Michl betonte, dass dieses Risiko grundsätzlich für jede Anlageklasse gelte. Aktien könnten wertlos werden, Anleihen ausfallen. Gerade deshalb brauche es diversifizierte Portfolios. Dennoch sei die Kryptowährung aus Sicht der Zentralbank ein Sonderfall. Historisch habe BTC zwar “sehr hohe Renditen” geliefert, wirke aber “ehrlich gesagt zu riskant”.
Die Tschechische Nationalbank hatte im Oktober 2025 ein Testportfolio im Umfang von einer Million US-Dollar genehmigt. Es umfasste Bitcoin, einen US-Dollar-Stablecoin und eine tokenisierte Einlage. Ziel war es, praktische Erfahrungen mit Blockchain-basierten Vermögenswerten zu sammeln. Die CNB gilt damit als erste Zentralbank weltweit, die BTC direkt zu Testzwecken gekauft hat.
Eine im Februar 2026 veröffentlichte Studie der Notenbank kam zu dem Schluss, dass Bitcoin durch seine geringe langfristige Korrelation mit klassischen Anlageklassen die Rendite eines Portfolios verbessern könne, ohne das Gesamtrisiko deutlich zu erhöhen. Michl verglich Bitcoin in diesem Zusammenhang mit Venture Capital, nur deutlich liquider.
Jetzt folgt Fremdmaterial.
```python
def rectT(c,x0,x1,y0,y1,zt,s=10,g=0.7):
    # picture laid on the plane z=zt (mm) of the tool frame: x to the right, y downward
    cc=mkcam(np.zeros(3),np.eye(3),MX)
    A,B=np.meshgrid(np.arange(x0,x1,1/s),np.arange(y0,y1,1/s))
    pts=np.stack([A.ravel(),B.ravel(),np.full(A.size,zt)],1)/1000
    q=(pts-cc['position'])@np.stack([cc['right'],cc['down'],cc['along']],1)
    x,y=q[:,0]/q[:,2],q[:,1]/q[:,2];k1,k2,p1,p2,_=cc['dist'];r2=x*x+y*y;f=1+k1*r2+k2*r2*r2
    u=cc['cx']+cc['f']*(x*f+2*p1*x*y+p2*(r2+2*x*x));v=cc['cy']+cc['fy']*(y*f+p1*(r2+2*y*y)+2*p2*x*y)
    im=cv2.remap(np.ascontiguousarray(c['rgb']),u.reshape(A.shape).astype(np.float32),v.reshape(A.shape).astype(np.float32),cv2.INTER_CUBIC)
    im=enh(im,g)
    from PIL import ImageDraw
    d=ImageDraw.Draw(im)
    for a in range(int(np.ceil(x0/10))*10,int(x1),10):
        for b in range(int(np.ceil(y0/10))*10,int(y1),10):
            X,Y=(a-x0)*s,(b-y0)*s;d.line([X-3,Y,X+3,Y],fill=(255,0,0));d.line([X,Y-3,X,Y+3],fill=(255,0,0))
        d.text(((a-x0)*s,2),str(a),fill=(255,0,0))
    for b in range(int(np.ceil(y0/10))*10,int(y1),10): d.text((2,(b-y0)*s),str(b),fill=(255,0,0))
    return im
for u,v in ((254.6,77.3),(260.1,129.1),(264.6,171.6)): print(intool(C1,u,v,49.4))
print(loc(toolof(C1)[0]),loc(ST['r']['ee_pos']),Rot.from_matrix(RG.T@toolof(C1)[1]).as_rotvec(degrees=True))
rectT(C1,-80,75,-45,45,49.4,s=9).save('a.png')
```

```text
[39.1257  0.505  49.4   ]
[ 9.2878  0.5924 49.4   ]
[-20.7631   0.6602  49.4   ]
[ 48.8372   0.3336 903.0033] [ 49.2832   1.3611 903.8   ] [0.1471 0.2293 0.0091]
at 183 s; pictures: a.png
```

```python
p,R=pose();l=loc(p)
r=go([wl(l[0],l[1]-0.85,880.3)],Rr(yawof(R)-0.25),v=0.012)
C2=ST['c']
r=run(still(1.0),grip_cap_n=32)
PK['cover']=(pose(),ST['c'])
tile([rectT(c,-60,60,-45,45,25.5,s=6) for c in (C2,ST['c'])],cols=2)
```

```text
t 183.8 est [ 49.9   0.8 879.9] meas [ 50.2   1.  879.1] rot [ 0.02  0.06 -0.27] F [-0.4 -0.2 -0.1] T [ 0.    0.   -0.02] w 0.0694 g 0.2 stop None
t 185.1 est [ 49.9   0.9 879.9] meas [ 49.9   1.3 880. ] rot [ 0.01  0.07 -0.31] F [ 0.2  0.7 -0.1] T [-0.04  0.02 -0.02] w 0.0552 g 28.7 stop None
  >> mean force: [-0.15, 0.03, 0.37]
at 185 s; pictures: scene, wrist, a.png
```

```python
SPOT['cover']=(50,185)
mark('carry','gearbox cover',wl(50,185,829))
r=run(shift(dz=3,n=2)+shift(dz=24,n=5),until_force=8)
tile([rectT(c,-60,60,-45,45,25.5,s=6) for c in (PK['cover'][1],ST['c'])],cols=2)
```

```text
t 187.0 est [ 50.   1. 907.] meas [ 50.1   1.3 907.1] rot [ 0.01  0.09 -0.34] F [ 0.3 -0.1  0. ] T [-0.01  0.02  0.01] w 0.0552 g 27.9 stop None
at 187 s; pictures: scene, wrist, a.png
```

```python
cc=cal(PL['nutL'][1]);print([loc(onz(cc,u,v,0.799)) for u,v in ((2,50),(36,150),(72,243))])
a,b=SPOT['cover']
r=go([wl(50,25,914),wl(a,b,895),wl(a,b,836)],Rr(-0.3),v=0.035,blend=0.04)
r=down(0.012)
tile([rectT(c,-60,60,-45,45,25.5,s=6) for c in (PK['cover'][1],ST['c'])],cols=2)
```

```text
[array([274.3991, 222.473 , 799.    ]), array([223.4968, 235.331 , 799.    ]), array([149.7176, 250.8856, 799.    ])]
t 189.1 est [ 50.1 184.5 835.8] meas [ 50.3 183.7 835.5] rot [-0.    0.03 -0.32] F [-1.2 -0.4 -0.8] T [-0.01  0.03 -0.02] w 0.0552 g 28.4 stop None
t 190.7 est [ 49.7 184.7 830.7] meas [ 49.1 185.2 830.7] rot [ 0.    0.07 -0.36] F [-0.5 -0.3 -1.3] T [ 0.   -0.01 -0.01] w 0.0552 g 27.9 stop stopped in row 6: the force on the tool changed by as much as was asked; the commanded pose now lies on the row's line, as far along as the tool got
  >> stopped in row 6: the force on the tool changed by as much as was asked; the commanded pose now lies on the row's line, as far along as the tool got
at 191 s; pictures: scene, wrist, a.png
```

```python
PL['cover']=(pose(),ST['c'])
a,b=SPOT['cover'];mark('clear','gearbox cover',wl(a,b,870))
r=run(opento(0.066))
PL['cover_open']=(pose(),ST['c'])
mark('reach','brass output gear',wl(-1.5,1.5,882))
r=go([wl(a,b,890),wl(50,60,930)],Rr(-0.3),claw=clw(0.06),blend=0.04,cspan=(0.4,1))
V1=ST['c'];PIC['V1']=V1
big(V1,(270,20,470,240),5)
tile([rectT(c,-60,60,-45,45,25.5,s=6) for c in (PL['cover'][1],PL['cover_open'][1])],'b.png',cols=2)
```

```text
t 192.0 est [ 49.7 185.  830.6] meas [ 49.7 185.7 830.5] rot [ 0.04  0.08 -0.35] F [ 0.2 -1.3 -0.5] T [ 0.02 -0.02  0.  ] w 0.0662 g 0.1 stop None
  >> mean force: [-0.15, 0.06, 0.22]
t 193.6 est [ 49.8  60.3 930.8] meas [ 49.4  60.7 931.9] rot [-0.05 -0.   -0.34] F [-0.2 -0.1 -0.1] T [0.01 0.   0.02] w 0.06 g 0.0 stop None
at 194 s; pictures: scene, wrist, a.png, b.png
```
“Wenn man einen solchen Vermögenswert hinzufügt, kann das ganze Portfolio besser funktionieren”, sagte der Zentralbankchef. “Die Rendite kann steigen und das Risiko bleibt ungefähr gleich.”
Trotz dieser Ergebnisse entschied der Bankrat der CNB im Februar 2026, Bitcoin vorerst nicht in die offiziellen Devisenreserven aufzunehmen. Zwar könne bereits eine kleine BTC-Allokation die Rendite stärker erhöhen als Gold. Die Kursschwankungen und Extremrisiken seien der Zentralbank derzeit jedoch zu groß.
Michl erinnerte in Las Vegas außerdem an seine erste Bitcoin-Transaktion. Damals habe er mit BTC einen Kaffee gekauft. “Heute kostet dieser Kaffee etwa 350 US-Dollar. Es war also der teuerste Kaffee meines Lebens.”
BTC-Permabulle Michael Saylor prognostizierte auf der Konferenz in Las Vegas währenddessen einen Bitcoin-Kurs von 10 Millionen US-Dollar.